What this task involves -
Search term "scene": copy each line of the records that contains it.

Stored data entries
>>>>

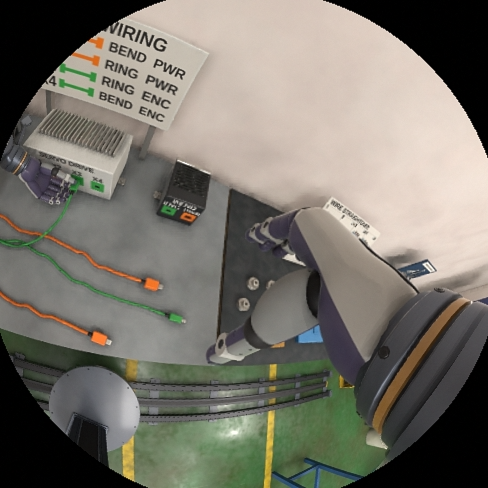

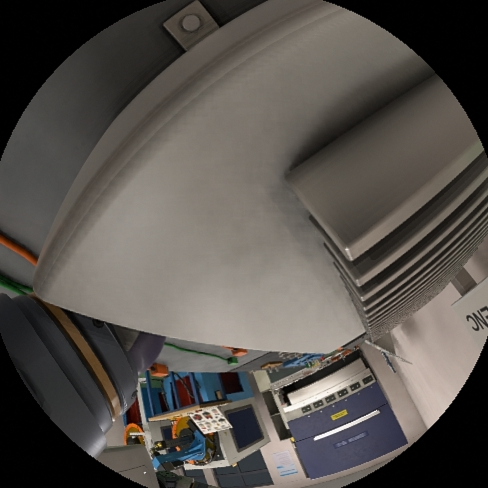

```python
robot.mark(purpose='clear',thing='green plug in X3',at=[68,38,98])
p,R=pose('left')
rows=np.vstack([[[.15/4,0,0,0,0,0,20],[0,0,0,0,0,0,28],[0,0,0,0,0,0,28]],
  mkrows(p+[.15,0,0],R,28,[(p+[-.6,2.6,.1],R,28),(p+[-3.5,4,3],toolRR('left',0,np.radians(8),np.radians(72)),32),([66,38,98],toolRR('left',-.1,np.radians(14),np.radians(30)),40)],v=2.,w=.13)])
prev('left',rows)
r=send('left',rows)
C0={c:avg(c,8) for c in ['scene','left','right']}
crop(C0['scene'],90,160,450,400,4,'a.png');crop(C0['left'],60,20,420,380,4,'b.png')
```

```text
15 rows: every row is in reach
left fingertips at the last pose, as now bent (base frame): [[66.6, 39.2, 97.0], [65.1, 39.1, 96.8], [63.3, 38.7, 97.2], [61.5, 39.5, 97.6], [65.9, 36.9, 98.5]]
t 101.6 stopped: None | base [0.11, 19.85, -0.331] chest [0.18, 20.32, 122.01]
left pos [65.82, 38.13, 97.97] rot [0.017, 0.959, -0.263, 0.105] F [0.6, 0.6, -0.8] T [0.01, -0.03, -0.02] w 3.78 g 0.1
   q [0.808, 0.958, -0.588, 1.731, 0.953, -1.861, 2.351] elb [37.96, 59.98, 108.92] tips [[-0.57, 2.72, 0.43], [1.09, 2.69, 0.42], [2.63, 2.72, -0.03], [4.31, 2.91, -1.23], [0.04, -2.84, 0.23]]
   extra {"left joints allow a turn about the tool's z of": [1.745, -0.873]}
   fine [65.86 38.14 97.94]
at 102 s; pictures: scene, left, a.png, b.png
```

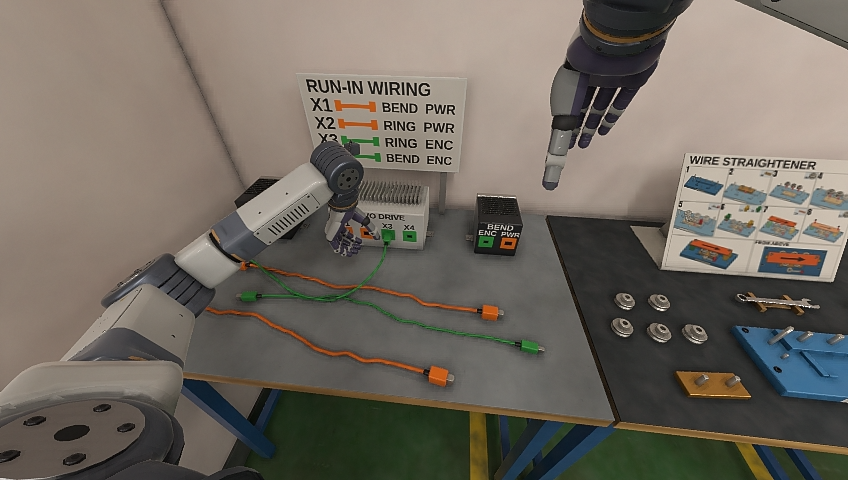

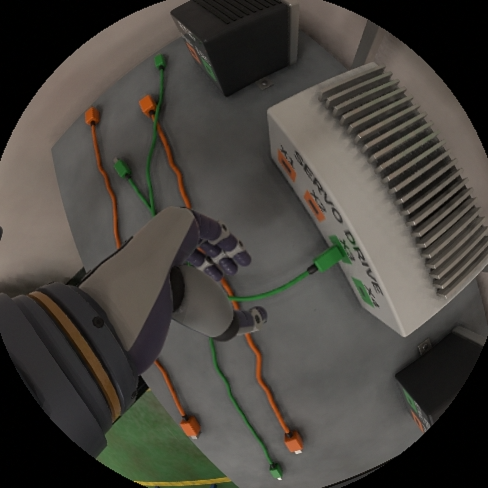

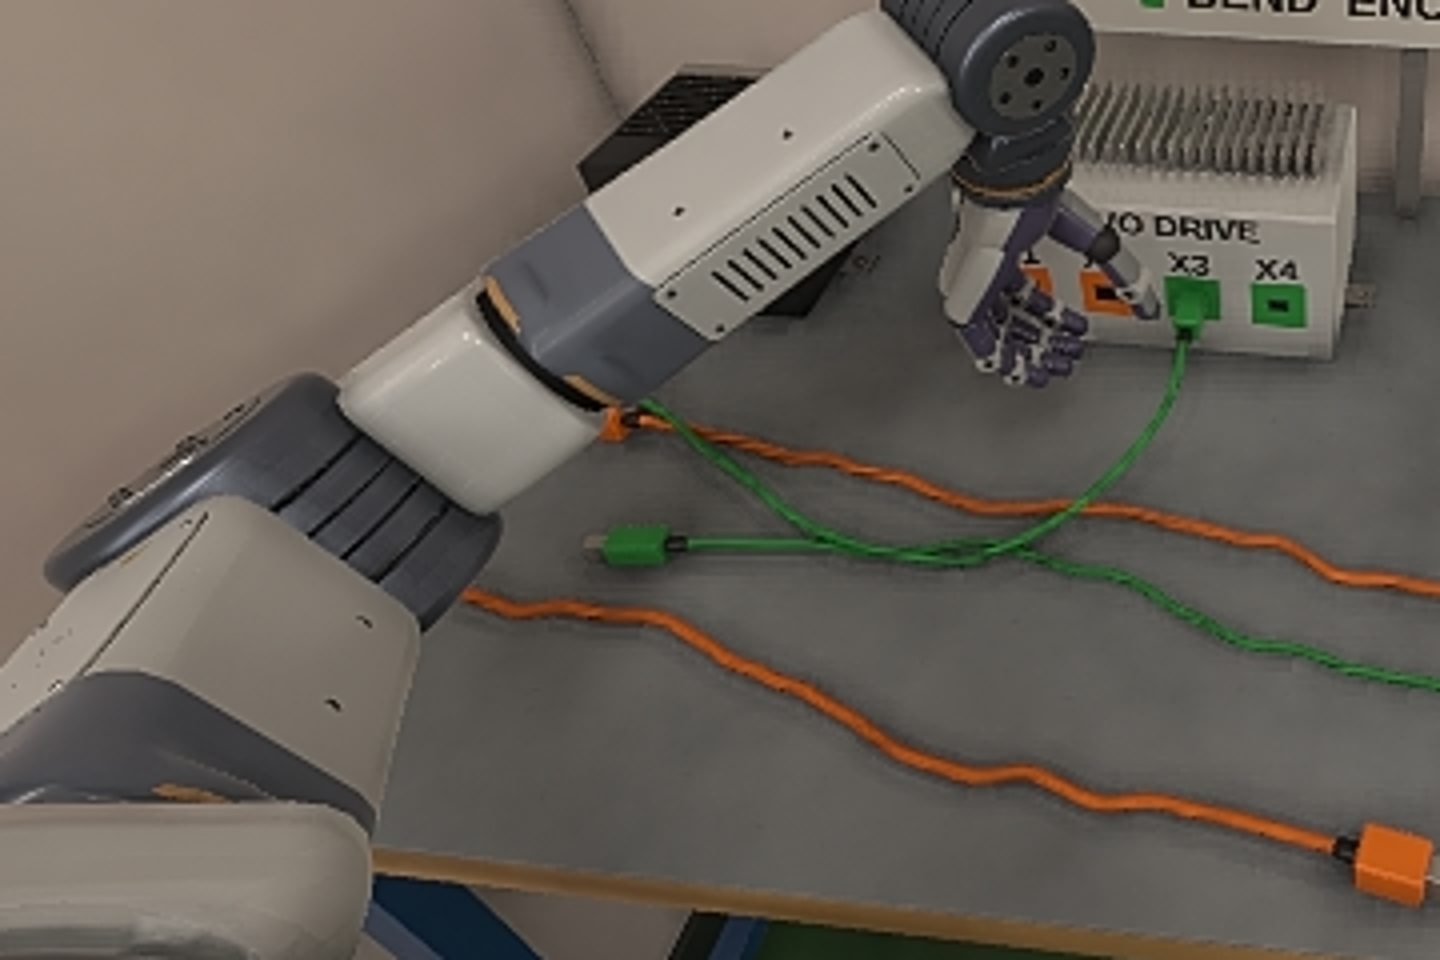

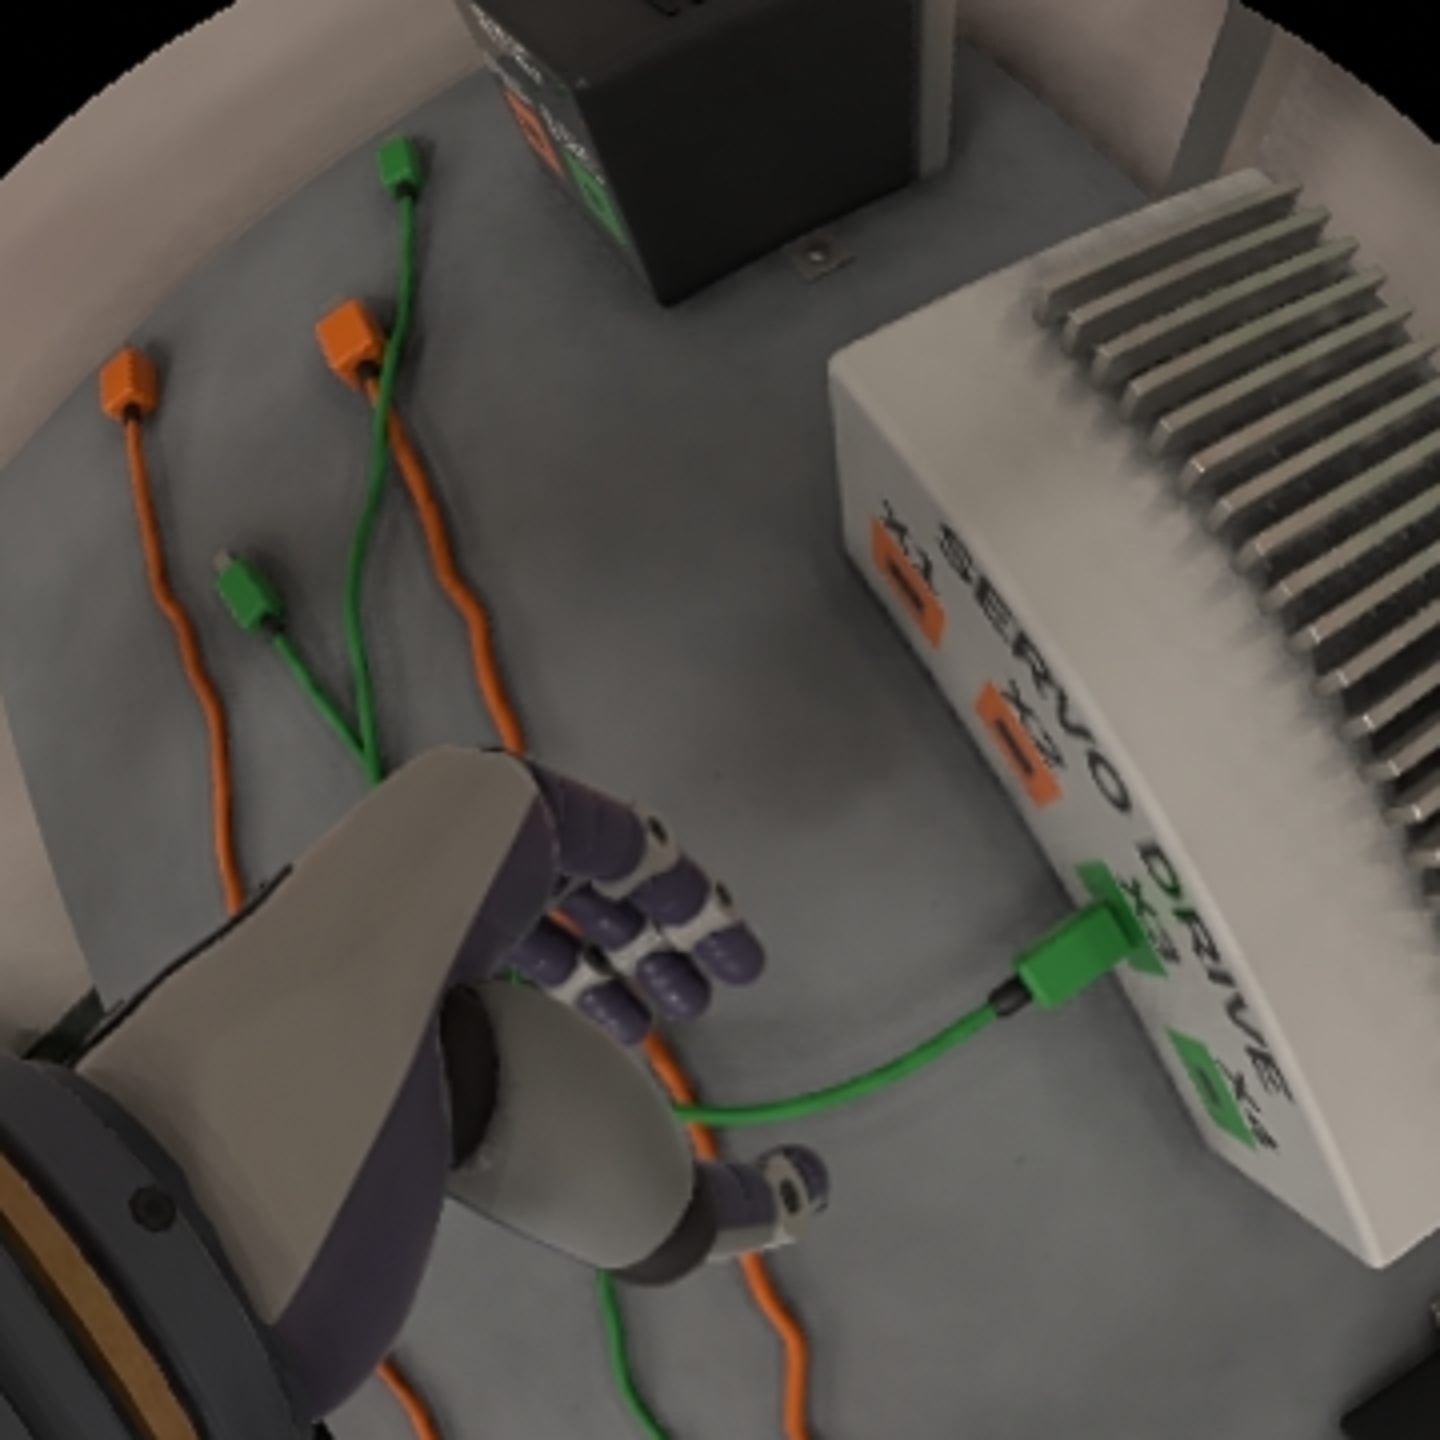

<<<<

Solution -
C0={c:avg(c,8) for c in ['scene','left','right']}
crop(C0['scene'],90,160,450,400,4,'a.png');crop(C0['left'],60,20,420,380,4,'b.png')
at 102 s; pictures: scene, left, a.png, b.png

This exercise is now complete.